The most reliable place to find UK books in the original British English and at the date at which they come out in the UK is bookdepository.com, though you may also have some luck with bookwitty.com.
Happiness for Humans, by P Z Reizin (UK, 4th January, US, 9th January, contemporary fiction)
Jen is sad. Aiden wants her to be happy. Simple? Except that Jen is a thirty-something woman whose boyfriend has just left her and Aiden is a very complicated, very expensive piece of software. Aiden has calculated that Jen needs a man in her life for optimum wellbeing. And with the whole of the internet at his disposal, he doesn’t have to look far to find a perfect specimen and engineer a meeting. But what, exactly, makes human beings happy? And can a very-artificially-intelligent machine discover emotional intelligence in time to fix Jen’s life?
The Chalk Man, by C J Tudor (US, 9th January, UK, 11th January, thriller)

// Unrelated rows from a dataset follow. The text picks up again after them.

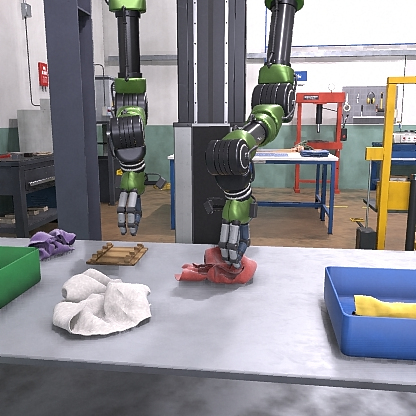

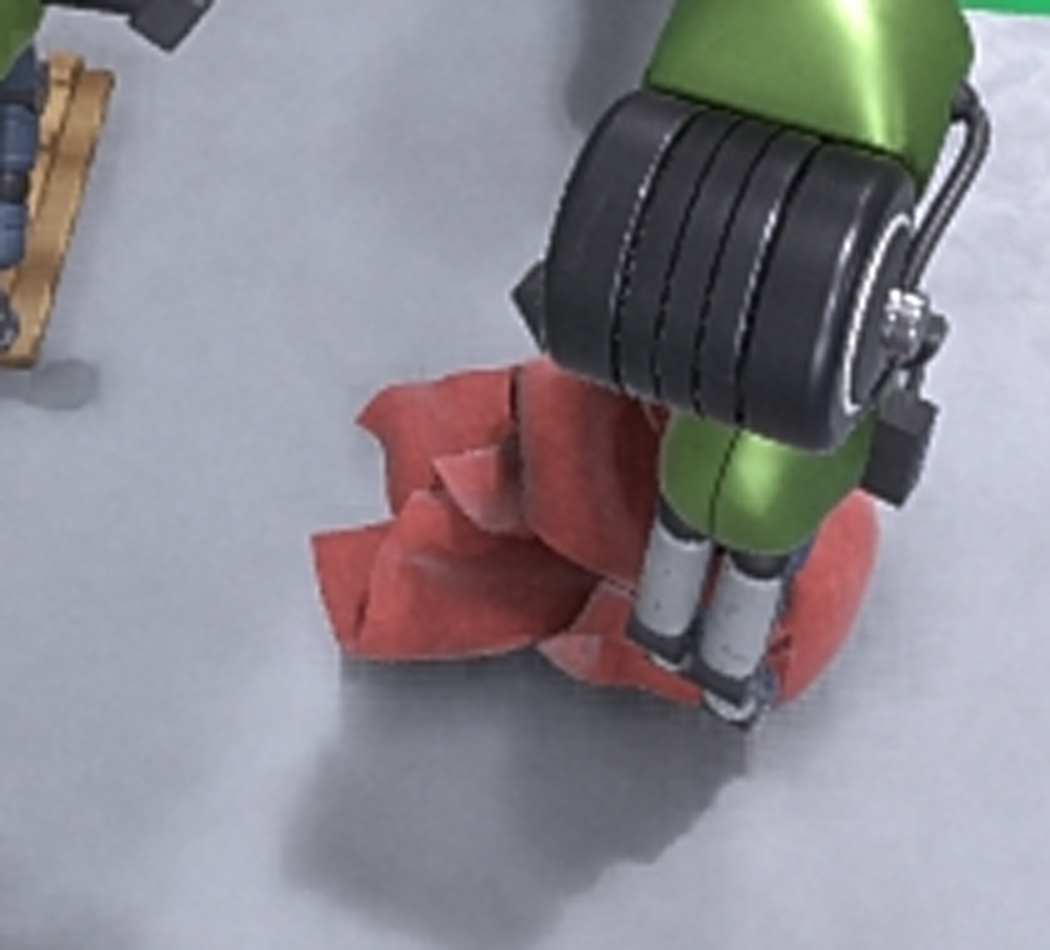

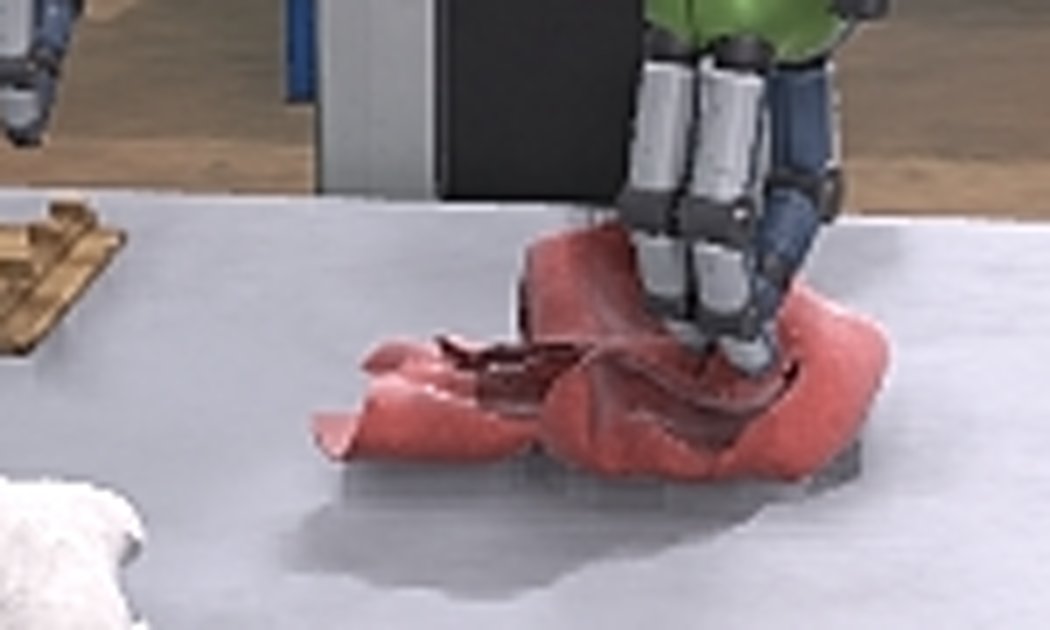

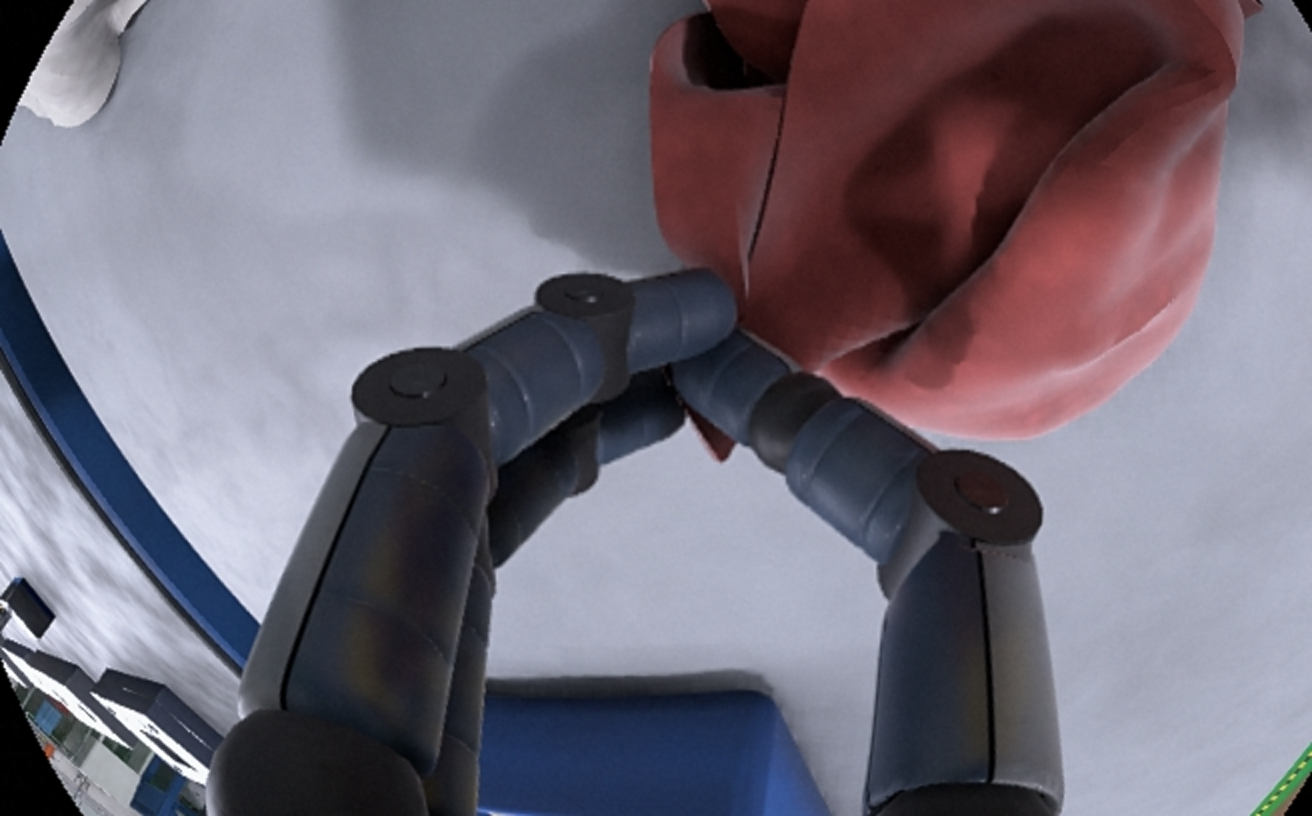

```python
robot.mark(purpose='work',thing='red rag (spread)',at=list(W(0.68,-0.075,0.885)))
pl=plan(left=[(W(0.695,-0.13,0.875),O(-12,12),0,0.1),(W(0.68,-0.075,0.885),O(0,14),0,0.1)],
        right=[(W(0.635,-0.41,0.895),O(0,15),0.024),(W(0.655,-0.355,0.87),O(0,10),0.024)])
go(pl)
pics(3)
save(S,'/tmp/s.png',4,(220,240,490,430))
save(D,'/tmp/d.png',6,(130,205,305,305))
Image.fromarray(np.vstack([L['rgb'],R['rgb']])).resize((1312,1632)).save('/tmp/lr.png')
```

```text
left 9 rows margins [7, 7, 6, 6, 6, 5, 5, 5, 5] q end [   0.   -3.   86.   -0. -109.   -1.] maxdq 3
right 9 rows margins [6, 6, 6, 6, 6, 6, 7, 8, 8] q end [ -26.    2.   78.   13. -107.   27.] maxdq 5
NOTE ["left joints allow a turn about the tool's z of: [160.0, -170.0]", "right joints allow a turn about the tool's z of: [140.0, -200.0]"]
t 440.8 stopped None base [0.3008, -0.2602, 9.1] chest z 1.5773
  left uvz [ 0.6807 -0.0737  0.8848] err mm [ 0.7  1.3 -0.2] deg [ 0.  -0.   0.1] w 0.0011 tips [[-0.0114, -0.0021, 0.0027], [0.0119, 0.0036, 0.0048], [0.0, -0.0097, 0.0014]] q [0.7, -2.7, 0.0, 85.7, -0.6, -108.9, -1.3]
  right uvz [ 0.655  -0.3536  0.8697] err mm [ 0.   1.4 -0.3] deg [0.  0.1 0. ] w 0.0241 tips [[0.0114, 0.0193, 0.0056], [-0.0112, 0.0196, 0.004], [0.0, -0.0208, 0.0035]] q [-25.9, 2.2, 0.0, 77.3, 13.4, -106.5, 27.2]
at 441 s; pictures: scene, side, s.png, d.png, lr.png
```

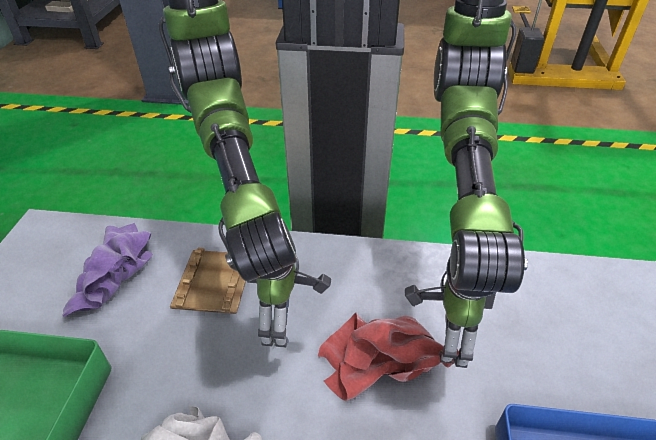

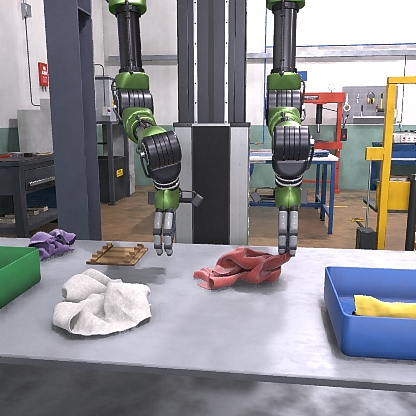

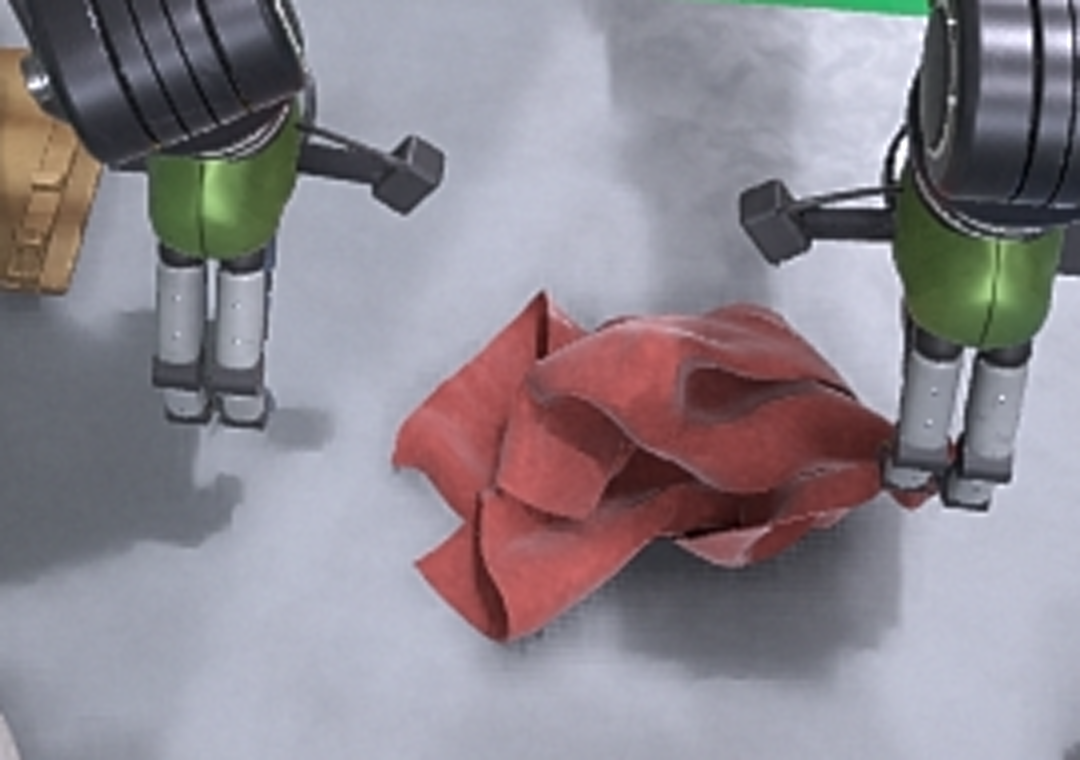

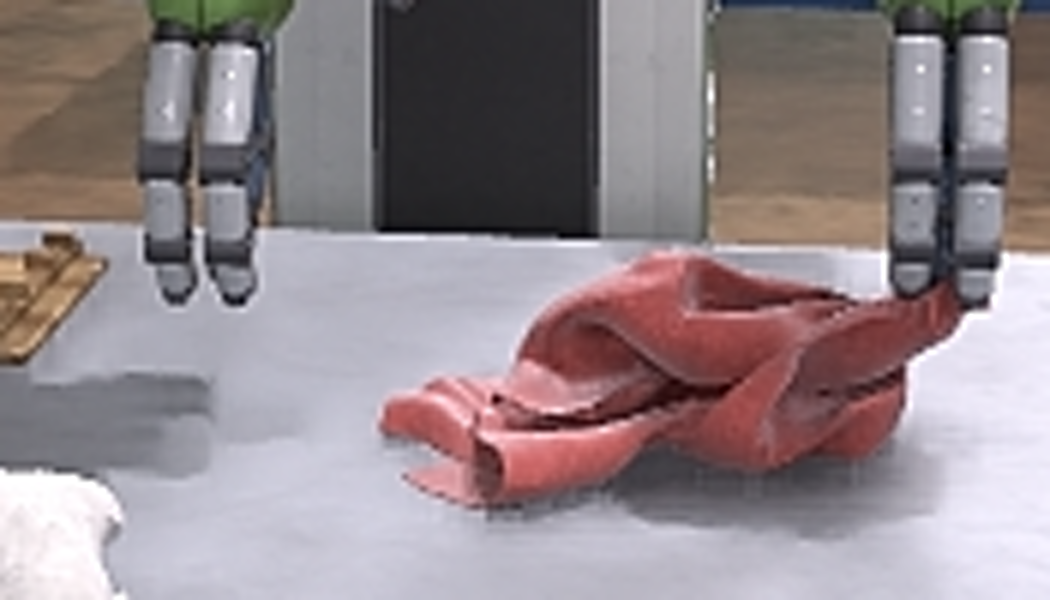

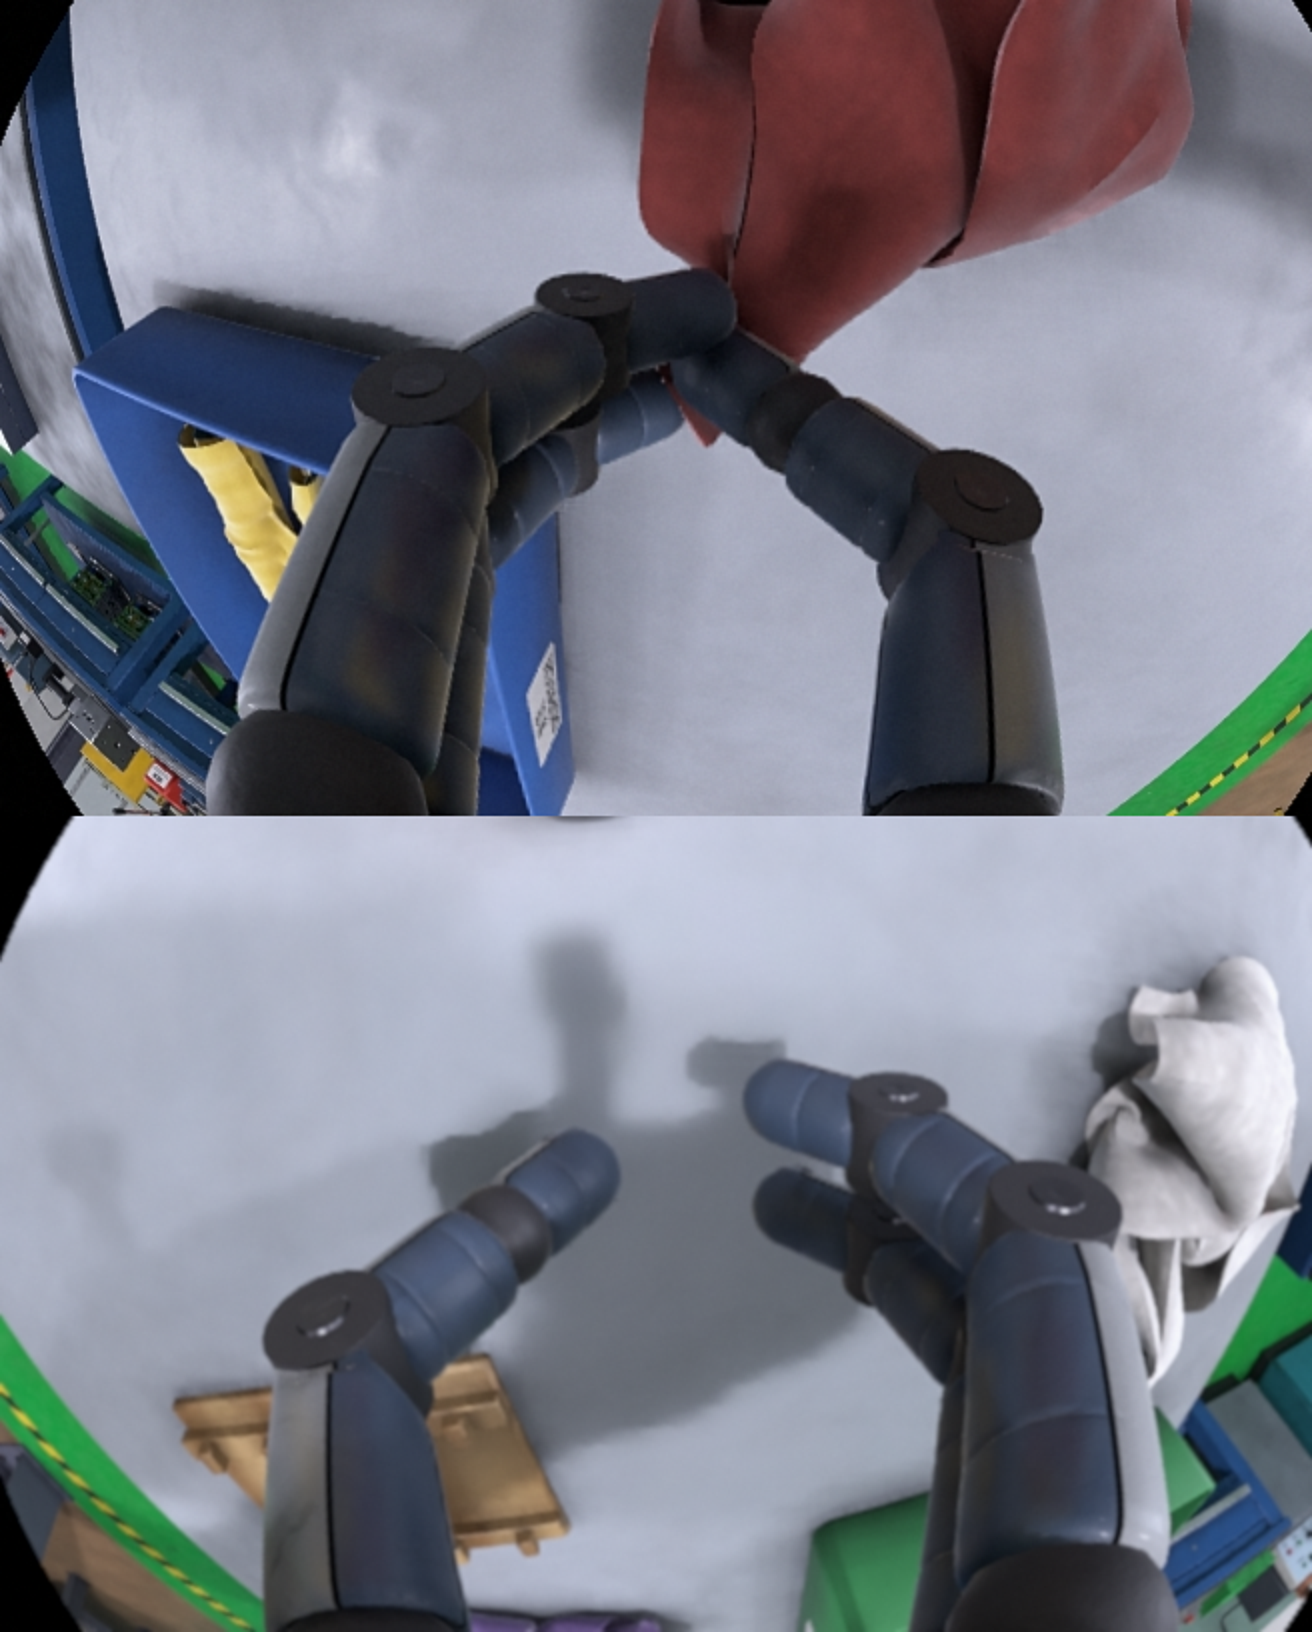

Looking back, it all started on the day of the fair and the terrible accident. When twelve-year-old Eddie first met the Chalk Man. It was the Chalk Man who gave Eddie the idea for the drawings: a way to leave secret messages between his group of friends. And it was fun, to start with, until the figures led them to the body of a young girl. That was thirty years ago and Ed thought the past was behind him. Then he receives a letter containing just two things: a piece of chalk, and a drawing of a stick figure. As history begins to repeat itself, Ed realises the game was never over.
Anatomy of a Scandal, by Sarah Vaughan (UK, 11th January, US, 23rd January, contemporary fiction)
A high-profile marriage thrust into the spotlight. A wife, determined to keep her family safe, must face a prosecutor who believes justice has been a long time coming. A scandal that will rock Westminster. And the women caught at the heart of it.
Three Things About Elsie, by Joanna Cannon (UK, 11th January, contemporary fiction)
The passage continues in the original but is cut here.